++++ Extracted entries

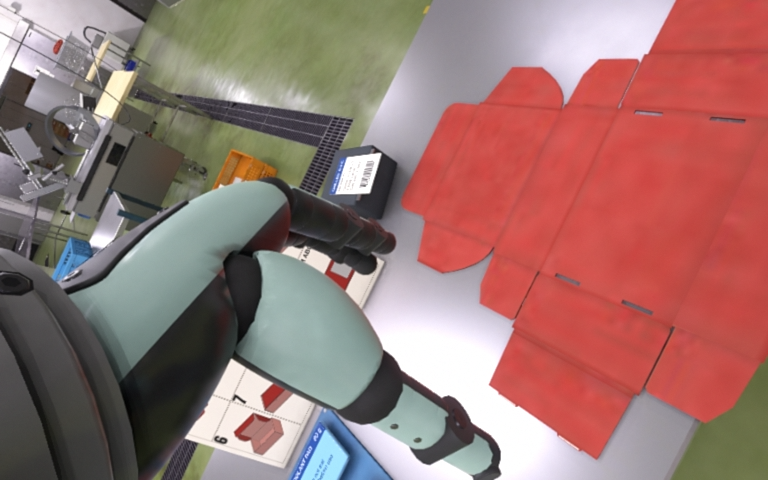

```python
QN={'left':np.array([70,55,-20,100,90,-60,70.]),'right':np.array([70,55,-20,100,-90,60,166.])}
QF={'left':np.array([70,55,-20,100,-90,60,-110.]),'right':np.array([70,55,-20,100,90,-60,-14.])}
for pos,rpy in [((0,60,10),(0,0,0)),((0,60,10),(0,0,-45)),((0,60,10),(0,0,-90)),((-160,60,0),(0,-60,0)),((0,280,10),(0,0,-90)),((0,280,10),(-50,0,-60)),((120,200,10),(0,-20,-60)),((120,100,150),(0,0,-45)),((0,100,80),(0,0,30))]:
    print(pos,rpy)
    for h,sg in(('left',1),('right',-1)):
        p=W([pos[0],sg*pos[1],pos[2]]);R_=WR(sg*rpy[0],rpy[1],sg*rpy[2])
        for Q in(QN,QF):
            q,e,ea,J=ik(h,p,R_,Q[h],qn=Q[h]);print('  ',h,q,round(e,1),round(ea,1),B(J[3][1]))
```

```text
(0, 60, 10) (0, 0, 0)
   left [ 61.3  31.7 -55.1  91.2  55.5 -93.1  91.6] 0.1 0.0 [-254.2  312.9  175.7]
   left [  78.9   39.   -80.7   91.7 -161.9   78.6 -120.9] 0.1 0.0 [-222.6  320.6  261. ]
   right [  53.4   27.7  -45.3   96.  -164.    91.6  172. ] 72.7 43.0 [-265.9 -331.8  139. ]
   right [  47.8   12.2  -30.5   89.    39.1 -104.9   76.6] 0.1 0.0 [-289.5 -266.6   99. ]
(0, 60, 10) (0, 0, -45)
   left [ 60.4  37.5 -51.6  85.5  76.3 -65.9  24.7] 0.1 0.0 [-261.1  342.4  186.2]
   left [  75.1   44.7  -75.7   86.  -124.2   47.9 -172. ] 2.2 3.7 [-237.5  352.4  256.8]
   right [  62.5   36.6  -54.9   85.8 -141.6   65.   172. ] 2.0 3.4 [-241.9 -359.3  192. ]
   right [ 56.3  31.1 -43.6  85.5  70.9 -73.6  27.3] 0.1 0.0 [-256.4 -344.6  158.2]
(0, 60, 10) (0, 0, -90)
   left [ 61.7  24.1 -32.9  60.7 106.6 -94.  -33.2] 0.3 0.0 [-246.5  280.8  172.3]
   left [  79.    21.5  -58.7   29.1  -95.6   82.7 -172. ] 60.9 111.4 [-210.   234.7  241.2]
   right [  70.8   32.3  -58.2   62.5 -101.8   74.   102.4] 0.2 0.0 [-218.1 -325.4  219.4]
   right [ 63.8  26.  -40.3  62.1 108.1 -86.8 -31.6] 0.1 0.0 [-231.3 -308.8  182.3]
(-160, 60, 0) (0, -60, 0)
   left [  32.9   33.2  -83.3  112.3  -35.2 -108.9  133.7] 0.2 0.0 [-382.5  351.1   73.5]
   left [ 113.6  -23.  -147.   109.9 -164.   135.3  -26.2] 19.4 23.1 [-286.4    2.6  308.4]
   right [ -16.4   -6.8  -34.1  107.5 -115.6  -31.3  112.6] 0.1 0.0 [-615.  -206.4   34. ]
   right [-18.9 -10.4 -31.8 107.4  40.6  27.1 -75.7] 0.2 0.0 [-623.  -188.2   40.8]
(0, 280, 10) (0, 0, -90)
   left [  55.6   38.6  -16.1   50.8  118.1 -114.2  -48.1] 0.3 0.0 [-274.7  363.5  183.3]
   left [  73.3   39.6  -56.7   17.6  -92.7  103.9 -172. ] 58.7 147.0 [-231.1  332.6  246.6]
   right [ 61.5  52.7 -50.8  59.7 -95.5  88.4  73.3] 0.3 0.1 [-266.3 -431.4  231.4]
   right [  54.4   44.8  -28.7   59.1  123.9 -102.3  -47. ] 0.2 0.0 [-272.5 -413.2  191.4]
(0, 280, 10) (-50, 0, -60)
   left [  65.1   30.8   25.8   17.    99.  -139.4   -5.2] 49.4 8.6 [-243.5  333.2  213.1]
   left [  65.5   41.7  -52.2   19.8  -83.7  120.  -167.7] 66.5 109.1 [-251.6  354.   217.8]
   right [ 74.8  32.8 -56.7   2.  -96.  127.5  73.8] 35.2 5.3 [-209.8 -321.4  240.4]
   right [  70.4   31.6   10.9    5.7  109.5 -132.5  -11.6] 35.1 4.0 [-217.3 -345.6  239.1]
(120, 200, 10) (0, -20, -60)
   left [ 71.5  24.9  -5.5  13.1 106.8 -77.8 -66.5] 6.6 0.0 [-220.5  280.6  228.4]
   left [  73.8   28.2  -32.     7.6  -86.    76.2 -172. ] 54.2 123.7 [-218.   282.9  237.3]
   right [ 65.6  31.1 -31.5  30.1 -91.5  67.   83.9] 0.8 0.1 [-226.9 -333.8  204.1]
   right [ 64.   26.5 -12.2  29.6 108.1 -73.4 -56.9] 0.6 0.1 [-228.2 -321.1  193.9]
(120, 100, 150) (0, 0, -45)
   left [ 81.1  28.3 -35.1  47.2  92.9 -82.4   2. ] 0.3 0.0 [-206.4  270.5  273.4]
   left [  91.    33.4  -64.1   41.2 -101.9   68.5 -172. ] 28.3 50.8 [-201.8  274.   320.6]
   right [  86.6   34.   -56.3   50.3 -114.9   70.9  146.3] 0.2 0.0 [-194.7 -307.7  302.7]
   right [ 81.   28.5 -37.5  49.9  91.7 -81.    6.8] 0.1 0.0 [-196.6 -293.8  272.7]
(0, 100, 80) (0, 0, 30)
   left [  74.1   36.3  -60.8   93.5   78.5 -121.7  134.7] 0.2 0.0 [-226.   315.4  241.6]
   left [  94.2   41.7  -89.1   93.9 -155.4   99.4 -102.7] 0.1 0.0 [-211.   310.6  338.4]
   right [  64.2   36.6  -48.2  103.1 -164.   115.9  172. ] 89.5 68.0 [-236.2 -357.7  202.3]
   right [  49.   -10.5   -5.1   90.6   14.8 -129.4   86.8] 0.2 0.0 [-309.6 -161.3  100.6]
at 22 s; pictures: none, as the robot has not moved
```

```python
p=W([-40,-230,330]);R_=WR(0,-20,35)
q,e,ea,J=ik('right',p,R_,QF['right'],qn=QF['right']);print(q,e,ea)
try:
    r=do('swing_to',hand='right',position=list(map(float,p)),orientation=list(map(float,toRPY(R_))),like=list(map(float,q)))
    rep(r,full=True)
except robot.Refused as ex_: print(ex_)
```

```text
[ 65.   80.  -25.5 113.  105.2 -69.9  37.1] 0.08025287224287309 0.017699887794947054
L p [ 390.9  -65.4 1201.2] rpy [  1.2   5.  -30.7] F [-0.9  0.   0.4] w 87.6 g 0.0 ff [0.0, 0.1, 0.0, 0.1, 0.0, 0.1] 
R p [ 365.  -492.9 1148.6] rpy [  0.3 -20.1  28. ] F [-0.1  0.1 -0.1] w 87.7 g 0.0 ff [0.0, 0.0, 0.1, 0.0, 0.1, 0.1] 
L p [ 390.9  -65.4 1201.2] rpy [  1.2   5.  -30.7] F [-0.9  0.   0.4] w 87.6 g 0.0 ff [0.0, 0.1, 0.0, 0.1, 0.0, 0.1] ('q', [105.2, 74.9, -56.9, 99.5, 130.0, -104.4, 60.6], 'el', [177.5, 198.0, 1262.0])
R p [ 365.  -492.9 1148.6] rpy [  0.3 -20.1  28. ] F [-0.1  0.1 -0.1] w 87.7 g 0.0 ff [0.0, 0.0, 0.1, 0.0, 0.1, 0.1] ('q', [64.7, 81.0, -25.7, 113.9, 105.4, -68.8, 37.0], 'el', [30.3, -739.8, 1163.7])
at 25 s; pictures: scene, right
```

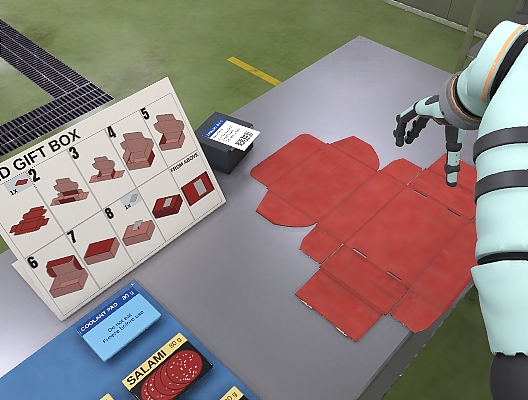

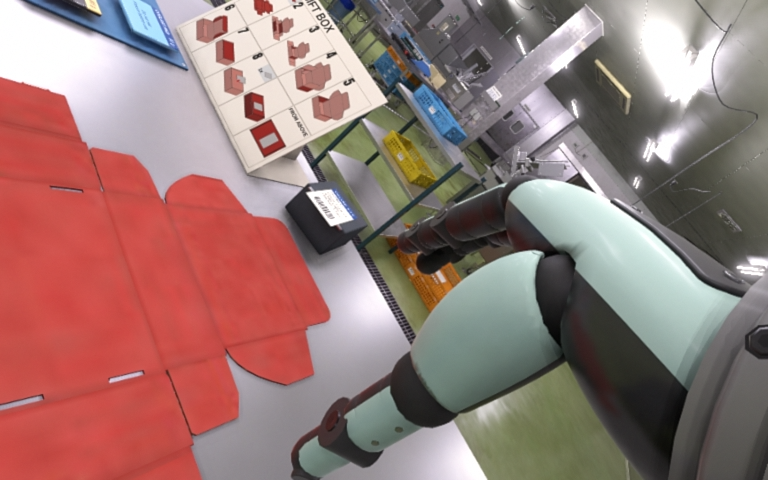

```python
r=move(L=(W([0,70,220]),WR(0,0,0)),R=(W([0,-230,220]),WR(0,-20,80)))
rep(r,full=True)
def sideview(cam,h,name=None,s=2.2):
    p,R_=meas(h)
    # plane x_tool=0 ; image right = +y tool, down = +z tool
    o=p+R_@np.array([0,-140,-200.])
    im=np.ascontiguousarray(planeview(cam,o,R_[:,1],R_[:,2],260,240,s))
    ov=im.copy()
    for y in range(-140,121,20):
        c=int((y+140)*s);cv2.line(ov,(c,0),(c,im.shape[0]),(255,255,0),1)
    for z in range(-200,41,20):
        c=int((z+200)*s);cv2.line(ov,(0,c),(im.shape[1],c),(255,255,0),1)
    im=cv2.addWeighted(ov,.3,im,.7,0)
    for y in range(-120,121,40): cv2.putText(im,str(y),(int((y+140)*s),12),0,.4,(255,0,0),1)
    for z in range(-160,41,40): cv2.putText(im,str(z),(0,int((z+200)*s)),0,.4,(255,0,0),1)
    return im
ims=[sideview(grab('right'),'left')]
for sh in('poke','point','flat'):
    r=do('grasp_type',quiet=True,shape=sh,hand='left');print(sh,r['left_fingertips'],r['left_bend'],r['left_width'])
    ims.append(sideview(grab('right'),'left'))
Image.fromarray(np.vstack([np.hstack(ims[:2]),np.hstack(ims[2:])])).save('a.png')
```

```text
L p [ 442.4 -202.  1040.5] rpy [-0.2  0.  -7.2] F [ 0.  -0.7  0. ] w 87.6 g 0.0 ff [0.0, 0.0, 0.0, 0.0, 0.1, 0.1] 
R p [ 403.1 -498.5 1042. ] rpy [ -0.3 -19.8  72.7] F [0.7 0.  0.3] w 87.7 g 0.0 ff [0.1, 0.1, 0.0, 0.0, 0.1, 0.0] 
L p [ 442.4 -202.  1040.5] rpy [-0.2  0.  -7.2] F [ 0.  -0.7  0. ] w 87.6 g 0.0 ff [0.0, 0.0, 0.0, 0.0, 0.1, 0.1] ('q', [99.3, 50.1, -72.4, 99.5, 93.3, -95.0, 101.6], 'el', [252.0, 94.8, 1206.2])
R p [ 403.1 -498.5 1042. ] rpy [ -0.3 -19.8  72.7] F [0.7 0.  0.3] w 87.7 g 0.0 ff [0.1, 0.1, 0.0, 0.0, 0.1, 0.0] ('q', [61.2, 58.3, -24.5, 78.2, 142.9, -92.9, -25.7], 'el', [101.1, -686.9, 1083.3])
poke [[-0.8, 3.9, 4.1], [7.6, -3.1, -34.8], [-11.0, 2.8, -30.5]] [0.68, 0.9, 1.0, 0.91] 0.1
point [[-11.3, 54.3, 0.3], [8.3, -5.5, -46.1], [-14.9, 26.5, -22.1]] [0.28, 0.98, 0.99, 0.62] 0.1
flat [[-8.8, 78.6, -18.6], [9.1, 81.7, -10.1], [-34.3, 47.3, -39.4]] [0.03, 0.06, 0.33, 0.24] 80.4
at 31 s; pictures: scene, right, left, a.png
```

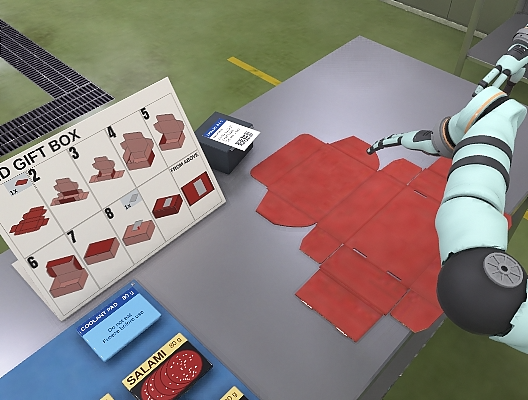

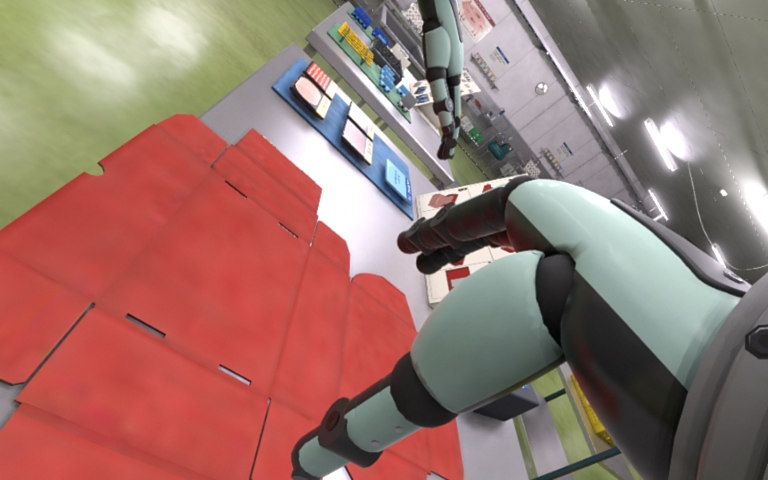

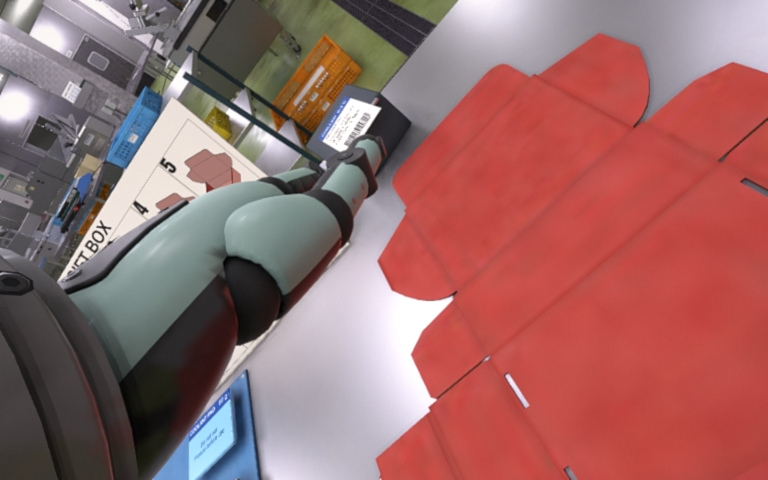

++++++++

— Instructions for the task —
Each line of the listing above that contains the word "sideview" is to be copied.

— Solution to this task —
def sideview(cam,h,name=None,s=2.2):
ims=[sideview(grab('right'),'left')]
    ims.append(sideview(grab('right'),'left'))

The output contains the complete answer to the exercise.